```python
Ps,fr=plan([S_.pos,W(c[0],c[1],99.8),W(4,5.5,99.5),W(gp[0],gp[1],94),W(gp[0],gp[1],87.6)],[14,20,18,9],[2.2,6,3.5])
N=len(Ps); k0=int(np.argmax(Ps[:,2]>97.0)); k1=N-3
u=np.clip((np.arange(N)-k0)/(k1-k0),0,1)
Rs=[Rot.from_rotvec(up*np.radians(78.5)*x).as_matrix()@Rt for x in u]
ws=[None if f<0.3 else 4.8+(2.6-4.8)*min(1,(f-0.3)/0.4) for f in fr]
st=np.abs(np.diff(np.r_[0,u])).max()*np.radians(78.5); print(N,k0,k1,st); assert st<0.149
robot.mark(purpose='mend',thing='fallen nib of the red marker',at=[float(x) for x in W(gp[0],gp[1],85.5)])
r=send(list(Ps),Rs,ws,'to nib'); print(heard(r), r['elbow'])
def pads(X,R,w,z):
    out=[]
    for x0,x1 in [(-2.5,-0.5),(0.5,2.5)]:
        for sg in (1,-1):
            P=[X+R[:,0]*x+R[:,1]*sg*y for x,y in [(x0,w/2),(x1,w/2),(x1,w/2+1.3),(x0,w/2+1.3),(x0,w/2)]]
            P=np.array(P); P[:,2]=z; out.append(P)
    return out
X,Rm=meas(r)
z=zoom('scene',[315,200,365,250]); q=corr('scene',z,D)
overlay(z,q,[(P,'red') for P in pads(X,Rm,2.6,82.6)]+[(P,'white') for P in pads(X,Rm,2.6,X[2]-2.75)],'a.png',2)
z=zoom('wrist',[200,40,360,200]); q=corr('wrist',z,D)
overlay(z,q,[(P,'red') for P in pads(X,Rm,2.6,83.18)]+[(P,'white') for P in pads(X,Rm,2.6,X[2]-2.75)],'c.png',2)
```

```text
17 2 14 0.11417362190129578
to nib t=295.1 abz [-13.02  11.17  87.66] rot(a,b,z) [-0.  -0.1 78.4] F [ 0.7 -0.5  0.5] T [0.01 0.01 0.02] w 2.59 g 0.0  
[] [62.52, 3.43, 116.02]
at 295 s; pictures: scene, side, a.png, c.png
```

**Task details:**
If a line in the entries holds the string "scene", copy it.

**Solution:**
z=zoom('scene',[315,200,365,250]); q=corr('scene',z,D)
at 295 s; pictures: scene, side, a.png, c.png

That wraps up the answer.